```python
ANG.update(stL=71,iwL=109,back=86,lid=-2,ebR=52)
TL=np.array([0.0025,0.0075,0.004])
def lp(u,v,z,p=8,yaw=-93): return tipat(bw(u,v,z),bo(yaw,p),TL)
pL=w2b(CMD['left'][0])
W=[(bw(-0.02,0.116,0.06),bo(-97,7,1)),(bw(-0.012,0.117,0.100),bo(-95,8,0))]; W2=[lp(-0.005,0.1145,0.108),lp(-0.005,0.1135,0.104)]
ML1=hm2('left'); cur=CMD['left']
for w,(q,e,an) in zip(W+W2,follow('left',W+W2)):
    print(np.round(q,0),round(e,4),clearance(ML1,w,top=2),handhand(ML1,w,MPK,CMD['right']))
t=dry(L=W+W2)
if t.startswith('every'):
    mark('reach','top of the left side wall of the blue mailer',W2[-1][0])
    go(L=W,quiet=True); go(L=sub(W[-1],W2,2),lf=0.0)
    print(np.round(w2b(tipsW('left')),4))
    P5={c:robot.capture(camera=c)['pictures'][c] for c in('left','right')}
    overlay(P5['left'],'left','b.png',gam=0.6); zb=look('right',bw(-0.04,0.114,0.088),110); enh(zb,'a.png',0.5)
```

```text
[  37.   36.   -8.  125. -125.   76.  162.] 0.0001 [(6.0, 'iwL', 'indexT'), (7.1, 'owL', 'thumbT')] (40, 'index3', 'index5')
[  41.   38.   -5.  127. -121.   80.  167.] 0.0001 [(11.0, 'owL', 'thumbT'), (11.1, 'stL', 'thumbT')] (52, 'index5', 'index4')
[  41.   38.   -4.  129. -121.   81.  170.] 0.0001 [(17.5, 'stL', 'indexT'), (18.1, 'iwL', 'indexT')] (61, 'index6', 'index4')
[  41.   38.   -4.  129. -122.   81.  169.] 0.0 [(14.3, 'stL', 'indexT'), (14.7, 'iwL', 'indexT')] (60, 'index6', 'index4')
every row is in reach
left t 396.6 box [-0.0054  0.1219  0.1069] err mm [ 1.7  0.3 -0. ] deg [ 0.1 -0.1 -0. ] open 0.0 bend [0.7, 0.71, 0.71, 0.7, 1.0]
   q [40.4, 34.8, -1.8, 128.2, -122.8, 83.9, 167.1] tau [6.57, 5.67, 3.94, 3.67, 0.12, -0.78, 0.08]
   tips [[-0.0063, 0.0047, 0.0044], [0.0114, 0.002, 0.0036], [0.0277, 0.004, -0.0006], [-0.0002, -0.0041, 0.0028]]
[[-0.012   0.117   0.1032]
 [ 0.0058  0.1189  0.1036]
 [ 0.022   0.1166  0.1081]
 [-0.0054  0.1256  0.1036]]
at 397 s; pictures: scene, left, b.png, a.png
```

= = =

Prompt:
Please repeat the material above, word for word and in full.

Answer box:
```python
ANG.update(stL=71,iwL=109,back=86,lid=-2,ebR=52)
TL=np.array([0.0025,0.0075,0.004])
def lp(u,v,z,p=8,yaw=-93): return tipat(bw(u,v,z),bo(yaw,p),TL)
pL=w2b(CMD['left'][0])
W=[(bw(-0.02,0.116,0.06),bo(-97,7,1)),(bw(-0.012,0.117,0.100),bo(-95,8,0))]; W2=[lp(-0.005,0.1145,0.108),lp(-0.005,0.1135,0.104)]
ML1=hm2('left'); cur=CMD['left']
for w,(q,e,an) in zip(W+W2,follow('left',W+W2)):
    print(np.round(q,0),round(e,4),clearance(ML1,w,top=2),handhand(ML1,w,MPK,CMD['right']))
t=dry(L=W+W2)
if t.startswith('every'):
    mark('reach','top of the left side wall of the blue mailer',W2[-1][0])
    go(L=W,quiet=True); go(L=sub(W[-1],W2,2),lf=0.0)
    print(np.round(w2b(tipsW('left')),4))
    P5={c:robot.capture(camera=c)['pictures'][c] for c in('left','right')}
    overlay(P5['left'],'left','b.png',gam=0.6); zb=look('right',bw(-0.04,0.114,0.088),110); enh(zb,'a.png',0.5)
```

```text
[  37.   36.   -8.  125. -125.   76.  162.] 0.0001 [(6.0, 'iwL', 'indexT'), (7.1, 'owL', 'thumbT')] (40, 'index3', 'index5')
[  41.   38.   -5.  127. -121.   80.  167.] 0.0001 [(11.0, 'owL', 'thumbT'), (11.1, 'stL', 'thumbT')] (52, 'index5', 'index4')
[  41.   38.   -4.  129. -121.   81.  170.] 0.0001 [(17.5, 'stL', 'indexT'), (18.1, 'iwL', 'indexT')] (61, 'index6', 'index4')
[  41.   38.   -4.  129. -122.   81.  169.] 0.0 [(14.3, 'stL', 'indexT'), (14.7, 'iwL', 'indexT')] (60, 'index6', 'index4')
every row is in reach
left t 396.6 box [-0.0054  0.1219  0.1069] err mm [ 1.7  0.3 -0. ] deg [ 0.1 -0.1 -0. ] open 0.0 bend [0.7, 0.71, 0.71, 0.7, 1.0]
   q [40.4, 34.8, -1.8, 128.2, -122.8, 83.9, 167.1] tau [6.57, 5.67, 3.94, 3.67, 0.12, -0.78, 0.08]
   tips [[-0.0063, 0.0047, 0.0044], [0.0114, 0.002, 0.0036], [0.0277, 0.004, -0.0006], [-0.0002, -0.0041, 0.0028]]
[[-0.012   0.117   0.1032]
 [ 0.0058  0.1189  0.1036]
 [ 0.022   0.1166  0.1081]
 [-0.0054  0.1256  0.1036]]
at 397 s; pictures: scene, left, b.png, a.png
```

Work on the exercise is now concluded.